TANZANIANS on Sunday marked 51 years of independence from British colonial rule on December 9, 1961. They had all the good reason to celebrate. We have come a long way since then and have undoubtedly made commendable strides in all spheres of national development.
All said and done, this is the right occasion to assess the gains and losses made and chart out the way forward. However, there are a lot of challenges the country is still facing in the effort to attain development goals. Addressing Tanzanians on the big occasion, President Jakaya Kikwete commended Tanzanians for maintaining unity, peace and solidarity.
Maintenance of unity, peace, tranquility and concord is indeed a grand achievement for any country in Africa, a continent that had in the last five decades been infested with a myriad of bloody conflicts and unrest. Many countries, including some of our neighbours, have been subjected to internal and external conflicts, mostly originating from poverty and bad leadership.

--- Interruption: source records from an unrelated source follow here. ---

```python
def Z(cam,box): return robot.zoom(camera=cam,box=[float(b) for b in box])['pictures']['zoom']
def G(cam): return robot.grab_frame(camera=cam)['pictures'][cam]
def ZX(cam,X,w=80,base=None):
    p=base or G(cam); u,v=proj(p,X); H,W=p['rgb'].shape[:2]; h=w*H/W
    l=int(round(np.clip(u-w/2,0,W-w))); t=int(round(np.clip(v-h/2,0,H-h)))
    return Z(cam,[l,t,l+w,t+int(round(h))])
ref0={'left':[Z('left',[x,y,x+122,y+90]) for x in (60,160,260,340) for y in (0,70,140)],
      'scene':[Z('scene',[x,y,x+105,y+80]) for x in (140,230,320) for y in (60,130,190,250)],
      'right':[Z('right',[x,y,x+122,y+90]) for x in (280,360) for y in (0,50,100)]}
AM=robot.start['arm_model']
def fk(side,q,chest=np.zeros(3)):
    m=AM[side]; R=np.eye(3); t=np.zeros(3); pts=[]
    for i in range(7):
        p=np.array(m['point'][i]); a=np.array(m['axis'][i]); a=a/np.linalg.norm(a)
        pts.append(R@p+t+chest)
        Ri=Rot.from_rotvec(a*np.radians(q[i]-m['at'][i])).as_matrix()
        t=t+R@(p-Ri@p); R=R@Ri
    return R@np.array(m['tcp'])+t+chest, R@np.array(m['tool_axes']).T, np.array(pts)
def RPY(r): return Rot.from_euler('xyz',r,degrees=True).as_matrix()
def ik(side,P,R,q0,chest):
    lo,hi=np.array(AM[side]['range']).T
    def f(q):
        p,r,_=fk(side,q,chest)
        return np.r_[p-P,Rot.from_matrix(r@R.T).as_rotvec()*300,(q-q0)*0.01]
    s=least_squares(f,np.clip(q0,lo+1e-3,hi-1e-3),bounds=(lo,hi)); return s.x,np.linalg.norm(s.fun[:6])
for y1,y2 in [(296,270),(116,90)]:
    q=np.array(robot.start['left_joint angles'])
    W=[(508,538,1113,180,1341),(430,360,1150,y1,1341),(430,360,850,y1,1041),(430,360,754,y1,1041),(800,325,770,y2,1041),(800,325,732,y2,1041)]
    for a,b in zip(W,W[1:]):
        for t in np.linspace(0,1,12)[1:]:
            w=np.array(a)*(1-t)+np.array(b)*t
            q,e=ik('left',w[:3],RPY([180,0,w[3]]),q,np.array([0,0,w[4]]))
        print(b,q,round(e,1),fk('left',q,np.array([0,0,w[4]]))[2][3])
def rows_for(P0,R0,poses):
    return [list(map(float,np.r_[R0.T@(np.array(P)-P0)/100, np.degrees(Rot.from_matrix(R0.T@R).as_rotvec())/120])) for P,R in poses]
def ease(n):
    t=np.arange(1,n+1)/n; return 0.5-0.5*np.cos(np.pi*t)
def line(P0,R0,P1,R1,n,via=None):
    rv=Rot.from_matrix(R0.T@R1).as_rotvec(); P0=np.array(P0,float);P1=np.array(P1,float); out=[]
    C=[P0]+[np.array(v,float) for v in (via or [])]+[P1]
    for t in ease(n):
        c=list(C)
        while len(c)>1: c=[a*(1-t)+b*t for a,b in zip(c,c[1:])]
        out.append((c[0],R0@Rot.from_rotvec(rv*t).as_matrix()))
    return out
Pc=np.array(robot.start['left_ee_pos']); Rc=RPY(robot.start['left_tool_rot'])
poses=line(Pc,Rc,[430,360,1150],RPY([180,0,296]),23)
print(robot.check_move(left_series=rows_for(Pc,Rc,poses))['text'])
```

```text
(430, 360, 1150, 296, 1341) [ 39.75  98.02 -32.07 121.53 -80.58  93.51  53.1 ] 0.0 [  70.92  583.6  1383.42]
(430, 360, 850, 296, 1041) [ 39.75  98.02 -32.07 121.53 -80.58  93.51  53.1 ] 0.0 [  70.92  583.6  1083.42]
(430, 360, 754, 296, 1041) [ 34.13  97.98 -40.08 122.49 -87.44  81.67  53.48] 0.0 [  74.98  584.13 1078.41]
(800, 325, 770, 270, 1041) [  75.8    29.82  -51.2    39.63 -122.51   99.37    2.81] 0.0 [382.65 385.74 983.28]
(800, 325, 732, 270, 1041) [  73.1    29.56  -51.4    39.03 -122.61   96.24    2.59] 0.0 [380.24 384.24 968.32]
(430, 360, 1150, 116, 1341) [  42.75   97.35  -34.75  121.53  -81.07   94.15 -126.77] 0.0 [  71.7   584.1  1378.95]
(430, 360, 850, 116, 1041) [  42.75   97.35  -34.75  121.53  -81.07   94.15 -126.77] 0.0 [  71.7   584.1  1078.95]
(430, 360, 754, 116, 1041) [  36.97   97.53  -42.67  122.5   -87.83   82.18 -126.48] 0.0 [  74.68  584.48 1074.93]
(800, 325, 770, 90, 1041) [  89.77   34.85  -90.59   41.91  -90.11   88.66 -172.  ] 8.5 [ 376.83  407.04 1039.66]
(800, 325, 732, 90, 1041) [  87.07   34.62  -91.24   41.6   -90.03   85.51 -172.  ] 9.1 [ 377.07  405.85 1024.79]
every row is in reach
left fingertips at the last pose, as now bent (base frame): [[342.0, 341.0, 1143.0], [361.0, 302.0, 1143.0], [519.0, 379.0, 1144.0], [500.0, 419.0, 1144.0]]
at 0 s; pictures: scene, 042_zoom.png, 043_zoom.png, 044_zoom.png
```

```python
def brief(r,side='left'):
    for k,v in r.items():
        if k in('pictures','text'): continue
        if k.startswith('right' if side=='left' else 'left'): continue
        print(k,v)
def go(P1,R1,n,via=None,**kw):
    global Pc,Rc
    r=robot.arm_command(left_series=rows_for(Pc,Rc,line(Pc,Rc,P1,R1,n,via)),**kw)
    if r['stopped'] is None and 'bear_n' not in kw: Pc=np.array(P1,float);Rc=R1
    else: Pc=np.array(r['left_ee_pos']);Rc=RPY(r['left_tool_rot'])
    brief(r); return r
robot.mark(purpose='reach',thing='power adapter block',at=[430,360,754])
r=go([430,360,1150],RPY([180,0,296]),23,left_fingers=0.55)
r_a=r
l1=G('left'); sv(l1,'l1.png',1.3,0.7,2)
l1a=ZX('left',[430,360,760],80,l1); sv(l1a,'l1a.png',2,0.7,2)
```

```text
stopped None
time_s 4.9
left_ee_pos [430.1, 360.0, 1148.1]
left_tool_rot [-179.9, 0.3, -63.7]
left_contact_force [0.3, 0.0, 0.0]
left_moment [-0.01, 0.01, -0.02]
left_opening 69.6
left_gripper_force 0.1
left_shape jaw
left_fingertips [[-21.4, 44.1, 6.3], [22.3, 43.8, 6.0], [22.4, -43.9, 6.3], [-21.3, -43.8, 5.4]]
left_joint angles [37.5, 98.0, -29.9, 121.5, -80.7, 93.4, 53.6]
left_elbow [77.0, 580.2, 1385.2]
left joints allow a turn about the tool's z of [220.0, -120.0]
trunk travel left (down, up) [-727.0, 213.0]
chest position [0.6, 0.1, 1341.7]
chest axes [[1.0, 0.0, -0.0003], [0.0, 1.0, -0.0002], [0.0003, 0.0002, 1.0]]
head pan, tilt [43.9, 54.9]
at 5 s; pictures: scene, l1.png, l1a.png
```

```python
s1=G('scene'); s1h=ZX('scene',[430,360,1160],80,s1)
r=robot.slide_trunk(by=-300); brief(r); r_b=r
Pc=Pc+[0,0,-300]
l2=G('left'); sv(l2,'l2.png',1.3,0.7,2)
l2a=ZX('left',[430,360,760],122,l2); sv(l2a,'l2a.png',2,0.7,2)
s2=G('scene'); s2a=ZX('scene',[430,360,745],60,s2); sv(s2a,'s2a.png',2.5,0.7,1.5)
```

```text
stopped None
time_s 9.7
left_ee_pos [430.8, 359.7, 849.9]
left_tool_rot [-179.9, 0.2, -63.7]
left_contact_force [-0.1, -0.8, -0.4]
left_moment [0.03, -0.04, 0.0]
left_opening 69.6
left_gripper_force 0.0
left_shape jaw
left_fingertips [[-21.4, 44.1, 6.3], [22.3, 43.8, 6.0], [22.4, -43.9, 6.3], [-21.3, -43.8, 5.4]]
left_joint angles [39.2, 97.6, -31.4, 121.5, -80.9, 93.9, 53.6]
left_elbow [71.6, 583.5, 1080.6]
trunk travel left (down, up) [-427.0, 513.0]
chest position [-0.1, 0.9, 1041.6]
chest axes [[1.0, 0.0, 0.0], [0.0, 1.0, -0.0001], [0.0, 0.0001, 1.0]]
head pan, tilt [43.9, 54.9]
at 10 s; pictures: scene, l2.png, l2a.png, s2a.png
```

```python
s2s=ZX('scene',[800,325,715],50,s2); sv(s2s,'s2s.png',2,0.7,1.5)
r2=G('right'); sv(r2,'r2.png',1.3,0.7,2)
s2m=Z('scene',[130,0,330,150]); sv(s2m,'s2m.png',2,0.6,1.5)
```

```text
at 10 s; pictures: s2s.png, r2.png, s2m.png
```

Some countries soon found themselves under dictatorial regimes whose rulers stole heavily from public coffers for themselves, their families a few cronies. It is hoped that Tanzanians will do everything at their disposal to guard their independence and sovereignty.
No forces from anywhere should be allowed to make Tanzanians compromise with those pillars of independence. The theme for this year's Uhuru Day -- "Accountability, Integrity and Patriotism are the pillars for development of our country" -- is an appropriate one as the nation looks forward to the future with renewed hope and enthusiasm. Apart from peace and political stability the country has made various political, social and economic developments that can vividly be seen.
The developments are in the fields of education, health, water supply and infrastructure development. There are many schools around from primary to tertiary level compared to those left by the British Administration on December 1961. The same is the case with the number of health centres and hospitals as well as roads.
These achievements are by no means cause for complacency. The country should aim at turning itself into an economic giant, especially after discovery of enormous natural gas deposits and uranium. What Tanzanians need is passion and patriotism to make the country the best place to live in. Let everyone play his or her part. Ring a bell?